Selepas Hujan

dari tanah yang basah, selepas hujan, masihkah ada kata? meluncur ingatan pada lumpur yang merendam mimpi-mimpi.  berapa harga yang harus dibayar, untuk sebuah kuasa, kekuasaan yang fana, teramat fana.

aku pungut tanah basah, selepas hujan, lumpur pengetahuan, bebauan yang diperam dieram waktu, ingatan terulang berulang. dari tanah yang basah, mungkin akan kau bayangkan likat liat, atau gembur subur, dari tanah merah menggeliat cacing memanggilmu: guru.

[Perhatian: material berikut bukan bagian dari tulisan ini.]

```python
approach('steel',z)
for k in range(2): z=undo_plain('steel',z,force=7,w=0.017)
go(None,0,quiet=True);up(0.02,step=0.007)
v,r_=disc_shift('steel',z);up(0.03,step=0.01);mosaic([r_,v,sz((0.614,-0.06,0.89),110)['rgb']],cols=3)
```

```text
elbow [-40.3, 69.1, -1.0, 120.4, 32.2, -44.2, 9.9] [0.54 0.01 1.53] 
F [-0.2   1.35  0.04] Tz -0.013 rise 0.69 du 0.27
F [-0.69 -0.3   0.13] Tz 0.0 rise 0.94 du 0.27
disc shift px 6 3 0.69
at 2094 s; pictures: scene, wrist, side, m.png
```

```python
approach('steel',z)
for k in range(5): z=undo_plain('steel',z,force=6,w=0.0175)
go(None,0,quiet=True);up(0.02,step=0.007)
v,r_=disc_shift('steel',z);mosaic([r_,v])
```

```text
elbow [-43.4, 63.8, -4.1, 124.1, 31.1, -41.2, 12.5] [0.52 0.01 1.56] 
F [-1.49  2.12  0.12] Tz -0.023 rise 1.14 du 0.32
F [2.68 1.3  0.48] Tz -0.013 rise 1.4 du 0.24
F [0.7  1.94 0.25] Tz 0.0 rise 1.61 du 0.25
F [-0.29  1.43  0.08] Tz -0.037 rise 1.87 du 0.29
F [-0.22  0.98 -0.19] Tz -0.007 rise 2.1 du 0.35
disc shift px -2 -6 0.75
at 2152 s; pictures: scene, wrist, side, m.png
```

di undak-undakan waktu, di usia yang telah sampai pada maqamnya, siapa yang bertanya pada dirinya sendiri: siapa aku?

apa yang dipikir dirasa ditimbang timang, ditimang-timang: mungkin ragu mungkin sesuatu yang tak niscaya, mengembara dari mata

ada yang berteriak di saat hujan: jangan bermain kran, nanti mengucur kata menderas membanjir meluap kemana-mana, menghanyutkan mimpimu!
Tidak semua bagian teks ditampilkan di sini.